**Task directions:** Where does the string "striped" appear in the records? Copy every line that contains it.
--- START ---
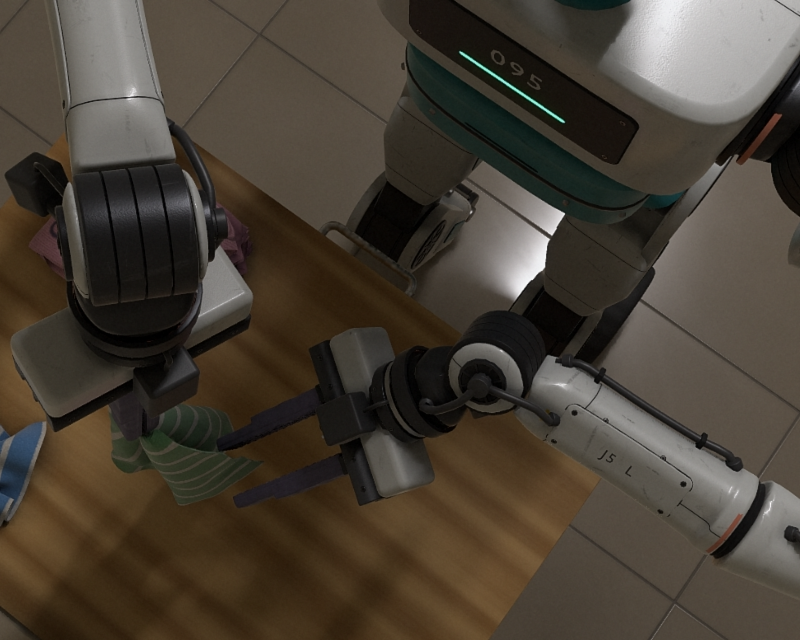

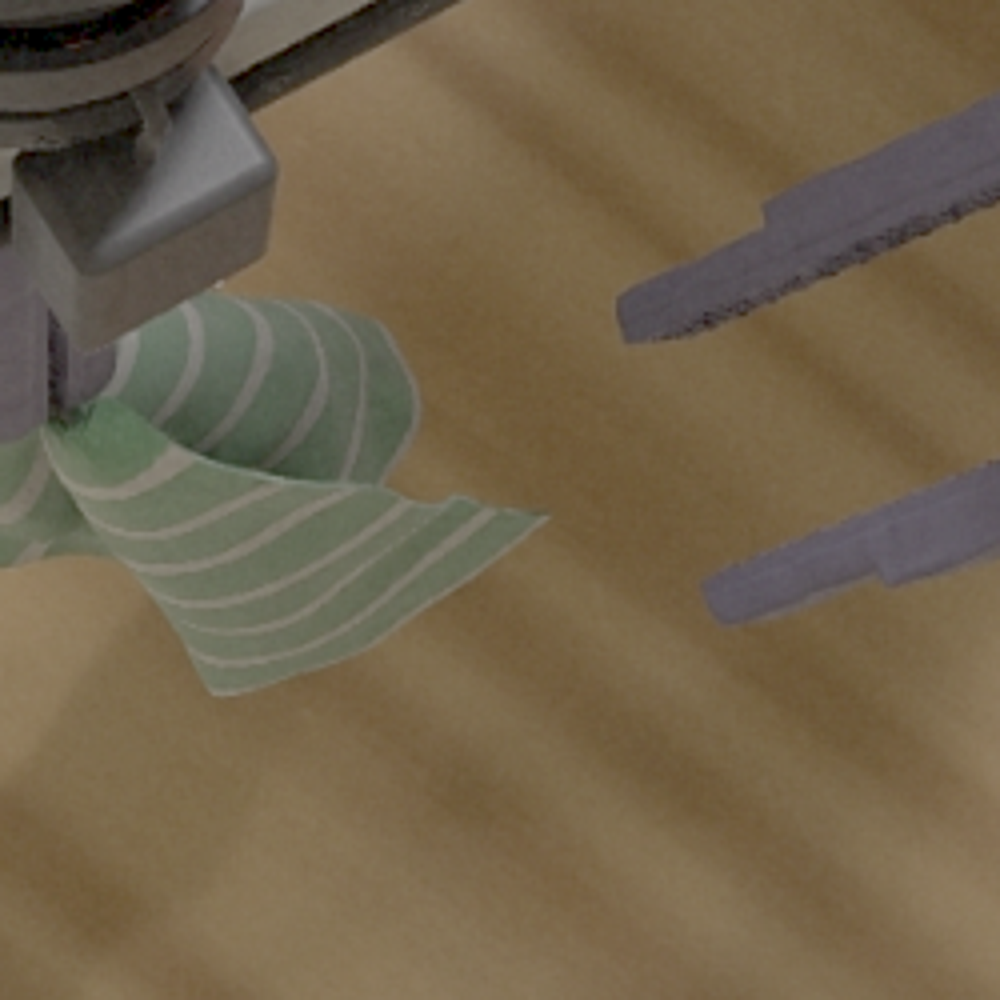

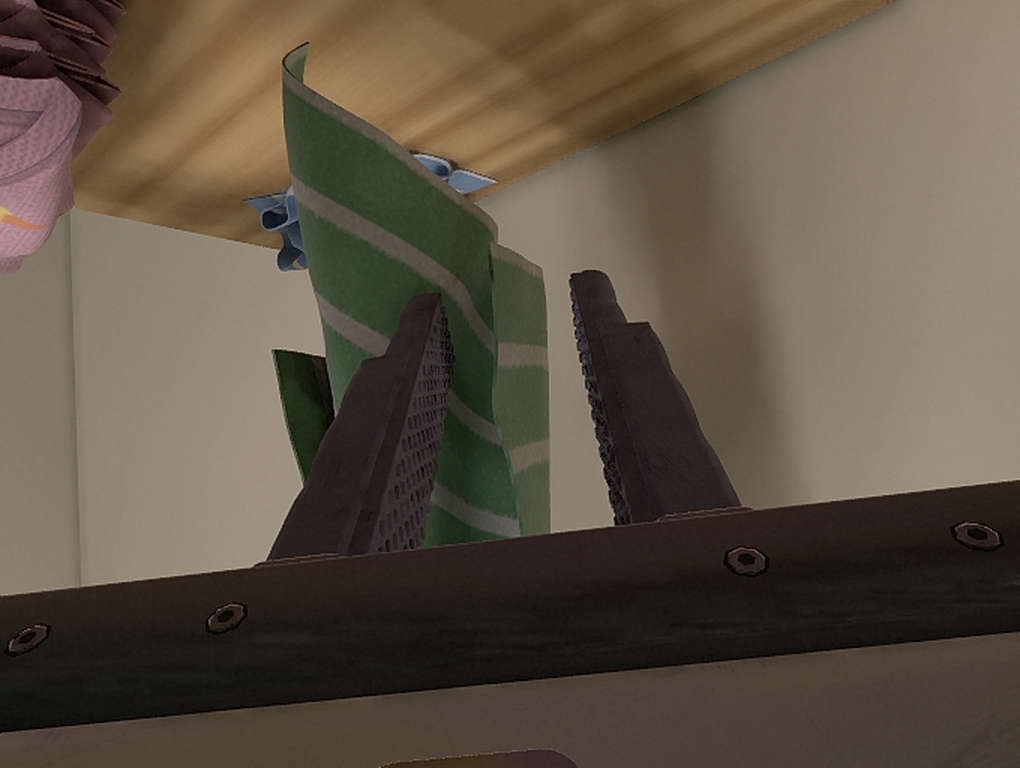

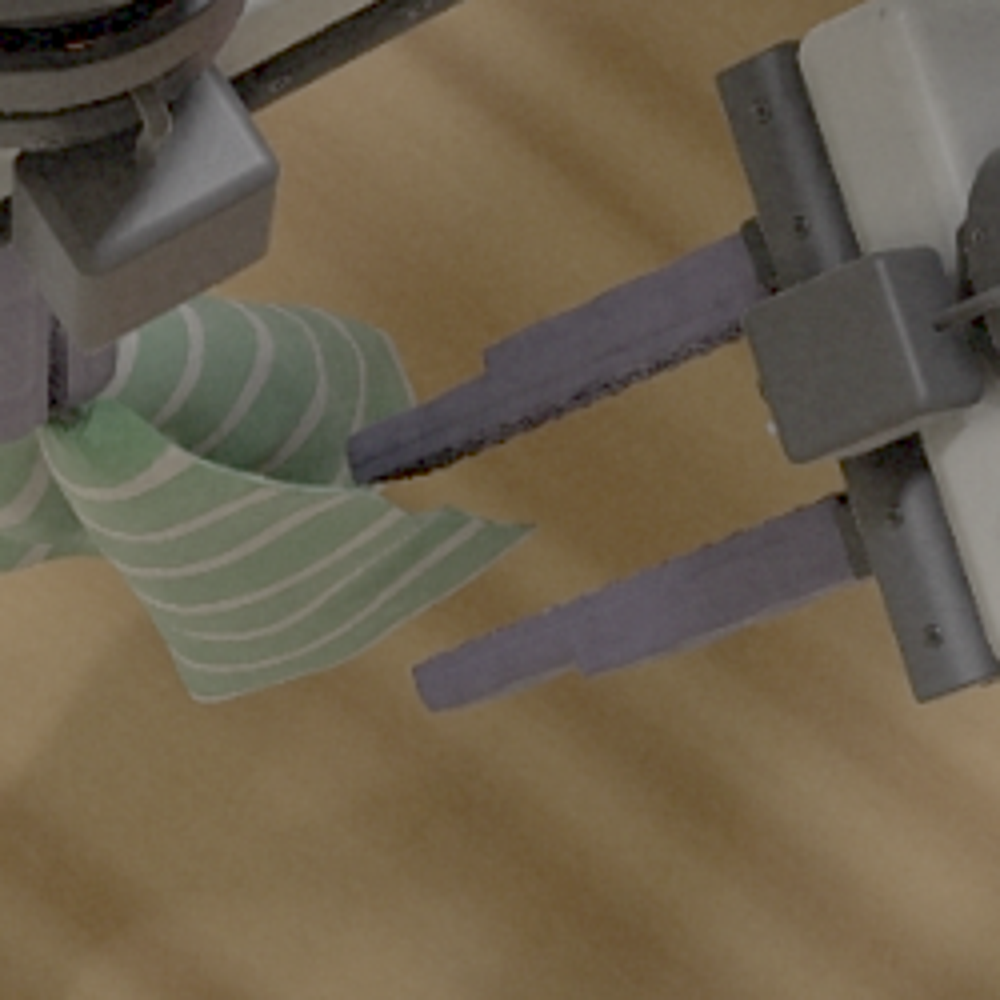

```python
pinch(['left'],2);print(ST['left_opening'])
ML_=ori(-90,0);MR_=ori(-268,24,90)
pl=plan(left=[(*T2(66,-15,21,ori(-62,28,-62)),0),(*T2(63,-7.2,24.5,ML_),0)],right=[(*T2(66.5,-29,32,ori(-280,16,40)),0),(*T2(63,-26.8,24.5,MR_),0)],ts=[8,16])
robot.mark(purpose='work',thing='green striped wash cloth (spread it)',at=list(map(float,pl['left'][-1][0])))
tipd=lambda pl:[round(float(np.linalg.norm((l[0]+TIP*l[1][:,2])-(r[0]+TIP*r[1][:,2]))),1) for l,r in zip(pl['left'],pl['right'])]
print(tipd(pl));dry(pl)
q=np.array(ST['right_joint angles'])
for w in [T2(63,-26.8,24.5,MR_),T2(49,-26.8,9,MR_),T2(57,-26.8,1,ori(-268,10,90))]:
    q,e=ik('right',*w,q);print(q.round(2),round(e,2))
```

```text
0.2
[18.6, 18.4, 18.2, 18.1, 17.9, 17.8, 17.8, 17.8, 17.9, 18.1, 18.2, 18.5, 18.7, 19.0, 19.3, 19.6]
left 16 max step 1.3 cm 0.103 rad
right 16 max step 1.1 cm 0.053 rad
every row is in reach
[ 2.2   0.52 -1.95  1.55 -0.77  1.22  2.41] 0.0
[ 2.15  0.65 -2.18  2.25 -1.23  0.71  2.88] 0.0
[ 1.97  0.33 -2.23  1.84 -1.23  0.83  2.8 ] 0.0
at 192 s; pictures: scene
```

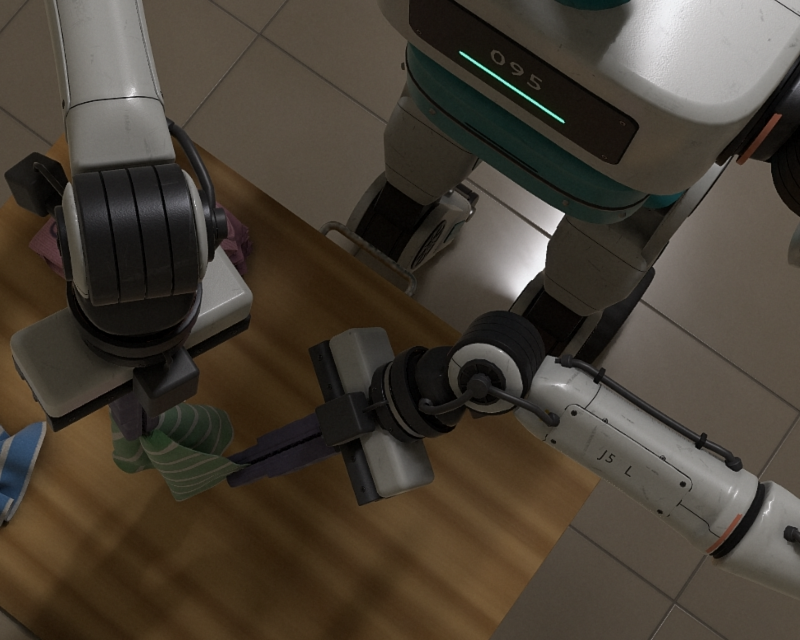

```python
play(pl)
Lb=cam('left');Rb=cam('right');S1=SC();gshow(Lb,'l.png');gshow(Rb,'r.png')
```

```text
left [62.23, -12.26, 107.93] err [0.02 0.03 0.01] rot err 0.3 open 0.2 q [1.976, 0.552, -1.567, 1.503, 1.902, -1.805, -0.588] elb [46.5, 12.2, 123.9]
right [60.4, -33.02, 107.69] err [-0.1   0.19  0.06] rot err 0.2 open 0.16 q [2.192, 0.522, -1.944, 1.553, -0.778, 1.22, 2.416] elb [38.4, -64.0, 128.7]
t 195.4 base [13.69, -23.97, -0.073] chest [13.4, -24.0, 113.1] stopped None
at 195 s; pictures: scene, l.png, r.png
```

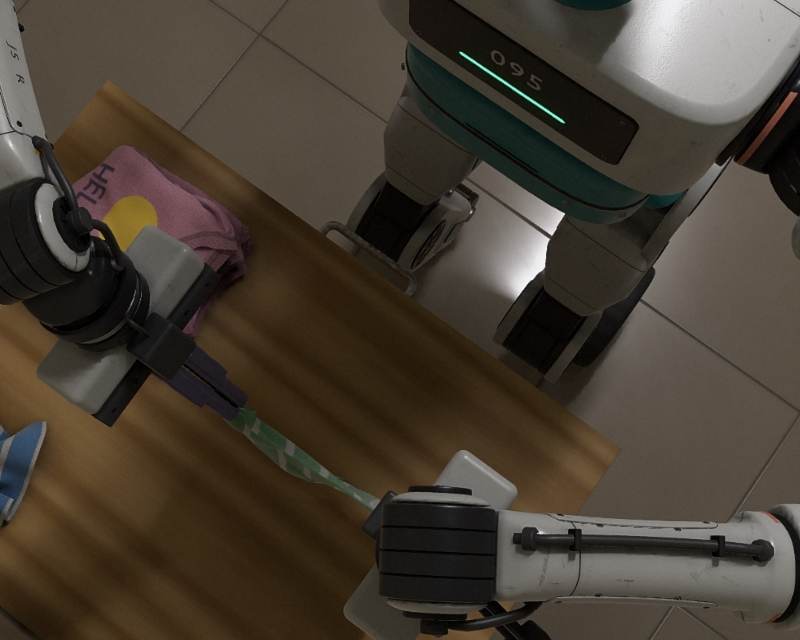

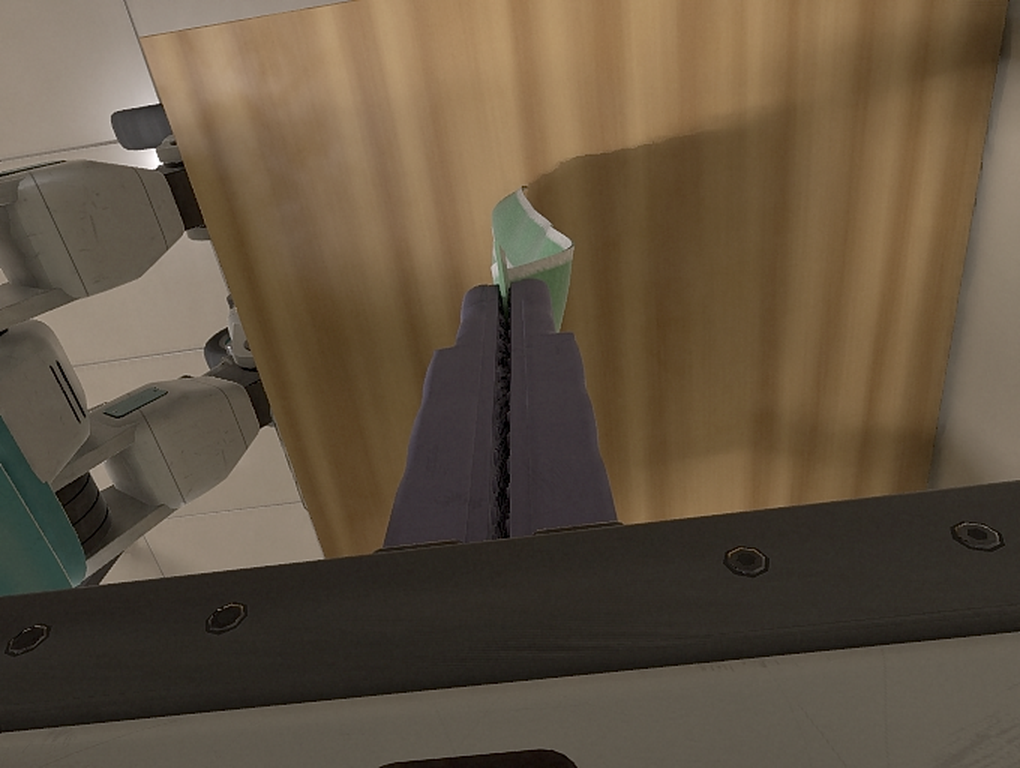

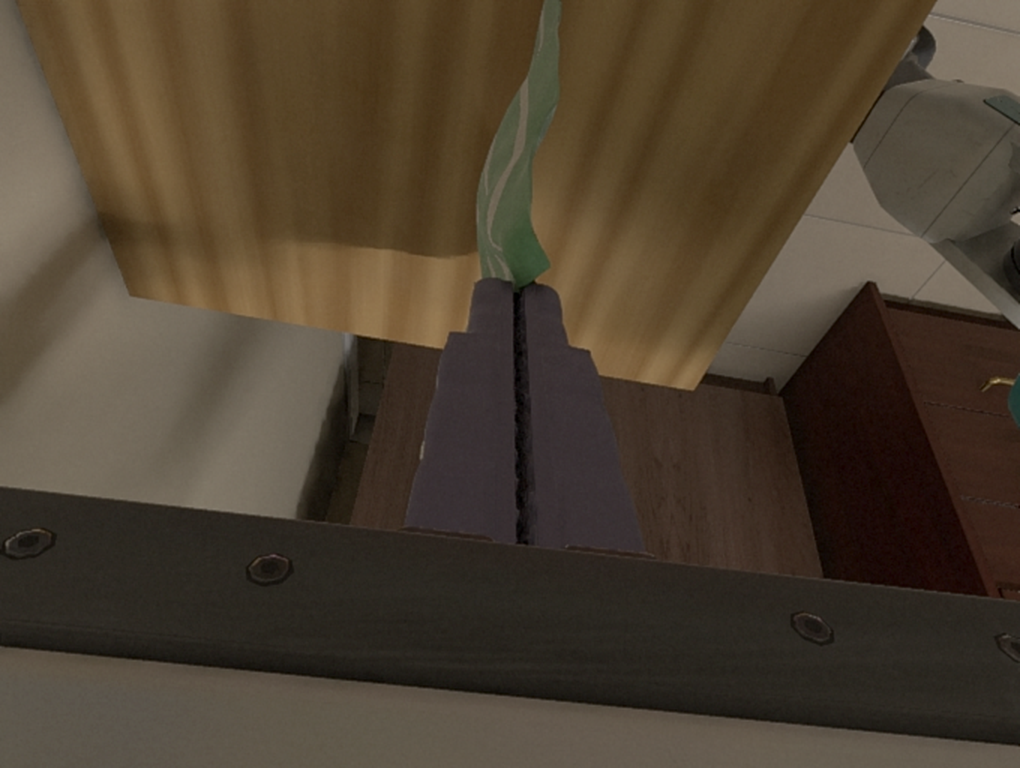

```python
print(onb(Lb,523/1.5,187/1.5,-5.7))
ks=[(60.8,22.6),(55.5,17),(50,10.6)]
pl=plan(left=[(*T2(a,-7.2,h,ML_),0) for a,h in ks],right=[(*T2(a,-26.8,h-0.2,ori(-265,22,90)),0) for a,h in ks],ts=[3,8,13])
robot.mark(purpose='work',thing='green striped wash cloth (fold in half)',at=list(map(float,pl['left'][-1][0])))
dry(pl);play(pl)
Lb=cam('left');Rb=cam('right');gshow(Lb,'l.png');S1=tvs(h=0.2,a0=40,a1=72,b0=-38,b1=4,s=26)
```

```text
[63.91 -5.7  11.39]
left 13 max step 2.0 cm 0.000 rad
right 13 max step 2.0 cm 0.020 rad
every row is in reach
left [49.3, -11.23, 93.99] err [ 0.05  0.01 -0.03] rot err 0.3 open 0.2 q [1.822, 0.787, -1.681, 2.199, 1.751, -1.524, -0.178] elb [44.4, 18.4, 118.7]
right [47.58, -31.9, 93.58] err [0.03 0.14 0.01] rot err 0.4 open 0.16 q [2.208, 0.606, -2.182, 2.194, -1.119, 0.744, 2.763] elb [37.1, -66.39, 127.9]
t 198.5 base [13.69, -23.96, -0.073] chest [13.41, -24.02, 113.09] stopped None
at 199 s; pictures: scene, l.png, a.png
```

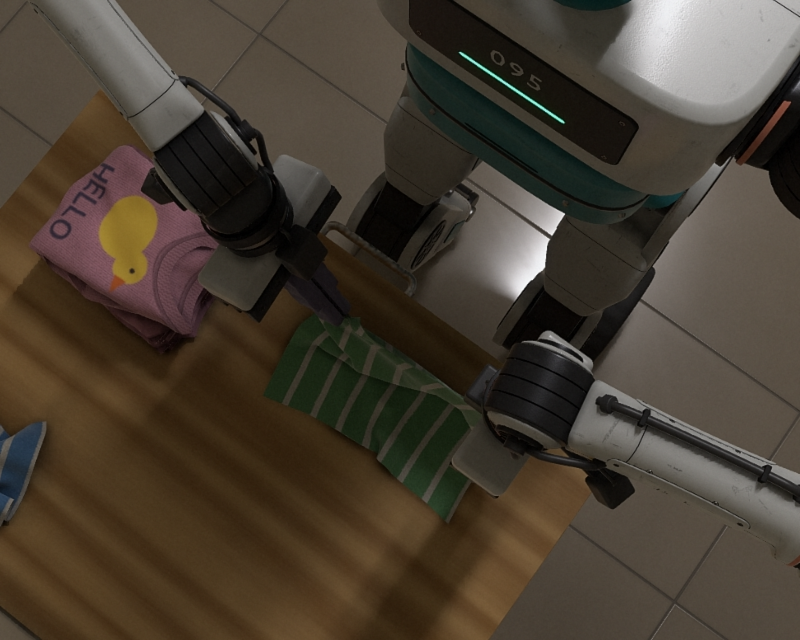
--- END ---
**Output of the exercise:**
robot.mark(purpose='work',thing='green striped wash cloth (spread it)',at=list(map(float,pl['left'][-1][0])))
robot.mark(purpose='work',thing='green striped wash cloth (fold in half)',at=list(map(float,pl['left'][-1][0])))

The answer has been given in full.